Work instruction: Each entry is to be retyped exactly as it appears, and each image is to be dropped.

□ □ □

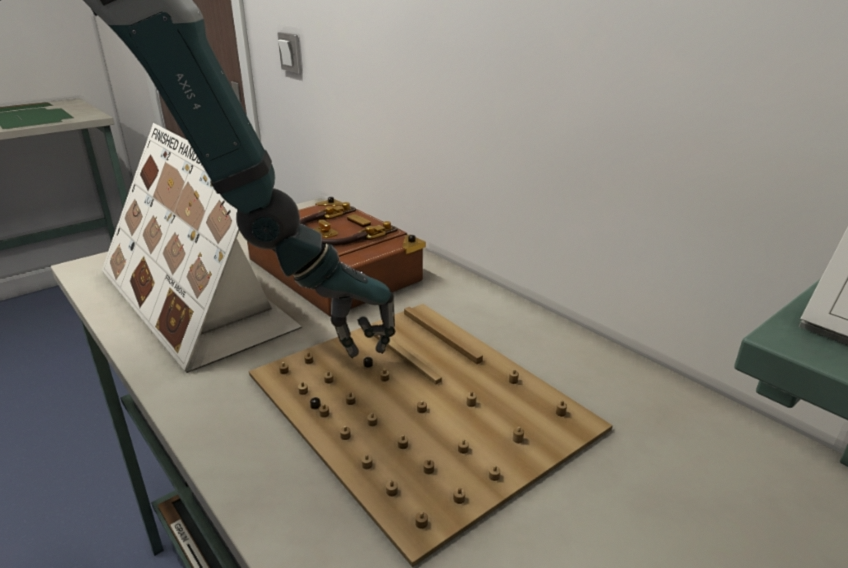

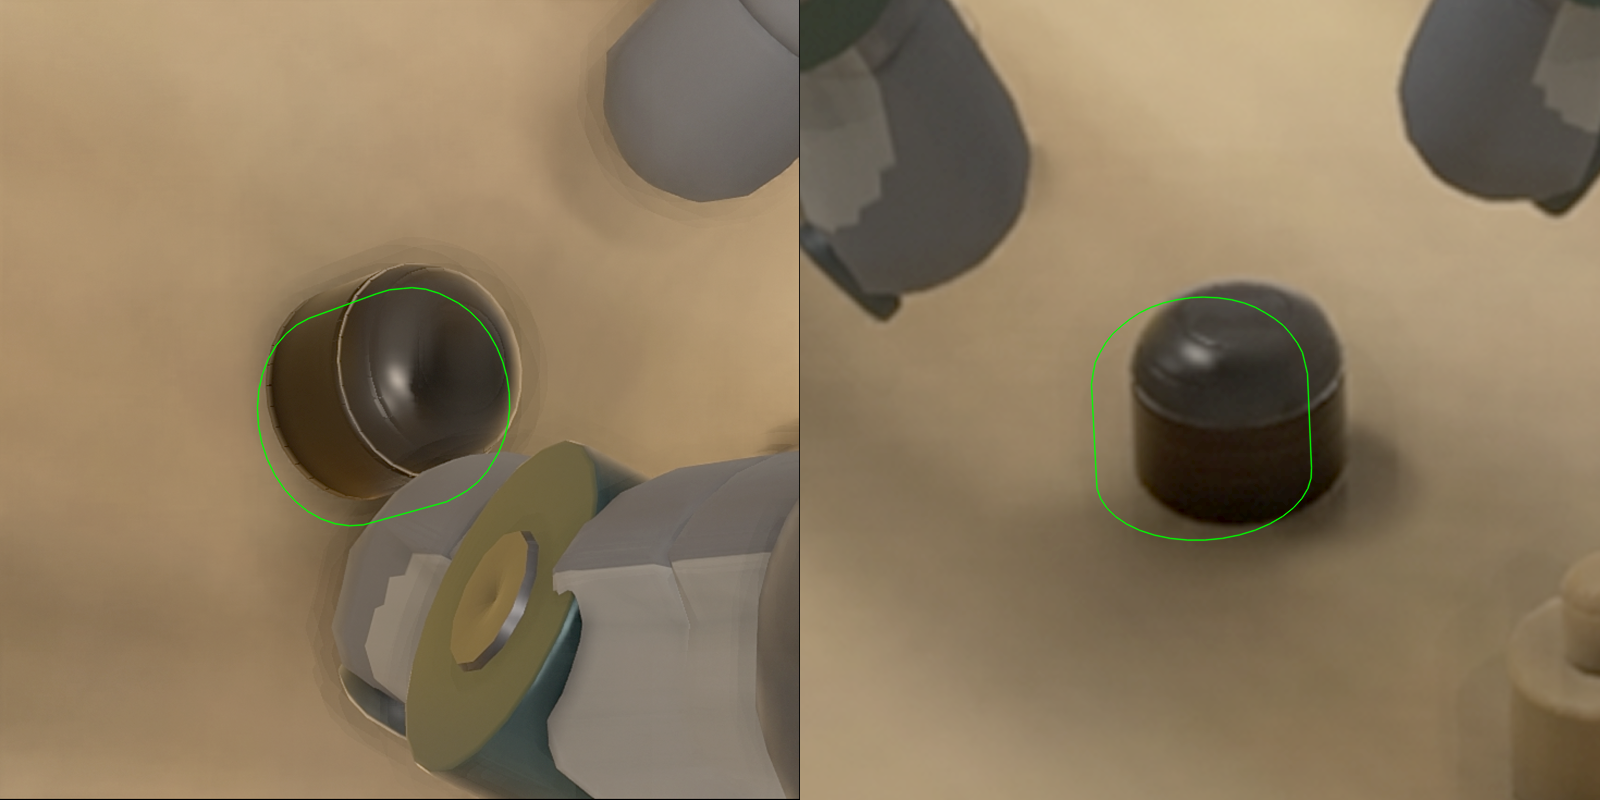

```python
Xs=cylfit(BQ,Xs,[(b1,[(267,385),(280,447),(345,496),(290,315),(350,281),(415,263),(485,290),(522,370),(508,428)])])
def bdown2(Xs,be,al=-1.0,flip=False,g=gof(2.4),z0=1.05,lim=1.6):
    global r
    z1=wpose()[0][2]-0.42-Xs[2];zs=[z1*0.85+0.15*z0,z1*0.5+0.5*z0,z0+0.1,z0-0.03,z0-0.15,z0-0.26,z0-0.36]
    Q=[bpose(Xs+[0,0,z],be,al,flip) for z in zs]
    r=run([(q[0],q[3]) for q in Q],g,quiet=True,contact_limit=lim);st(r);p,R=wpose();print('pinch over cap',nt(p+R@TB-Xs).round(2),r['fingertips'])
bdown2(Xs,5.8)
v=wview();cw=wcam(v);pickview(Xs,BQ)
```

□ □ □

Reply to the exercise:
```python
Xs=cylfit(BQ,Xs,[(b1,[(267,385),(280,447),(345,496),(290,315),(350,281),(415,263),(485,290),(522,370),(508,428)])])
def bdown2(Xs,be,al=-1.0,flip=False,g=gof(2.4),z0=1.05,lim=1.6):
    global r
    z1=wpose()[0][2]-0.42-Xs[2];zs=[z1*0.85+0.15*z0,z1*0.5+0.5*z0,z0+0.1,z0-0.03,z0-0.15,z0-0.26,z0-0.36]
    Q=[bpose(Xs+[0,0,z],be,al,flip) for z in zs]
    r=run([(q[0],q[3]) for q in Q],g,quiet=True,contact_limit=lim);st(r);p,R=wpose();print('pinch over cap',nt(p+R@TB-Xs).round(2),r['fingertips'])
bdown2(Xs,5.8)
v=wview();cw=wcam(v);pickview(Xs,BQ)
```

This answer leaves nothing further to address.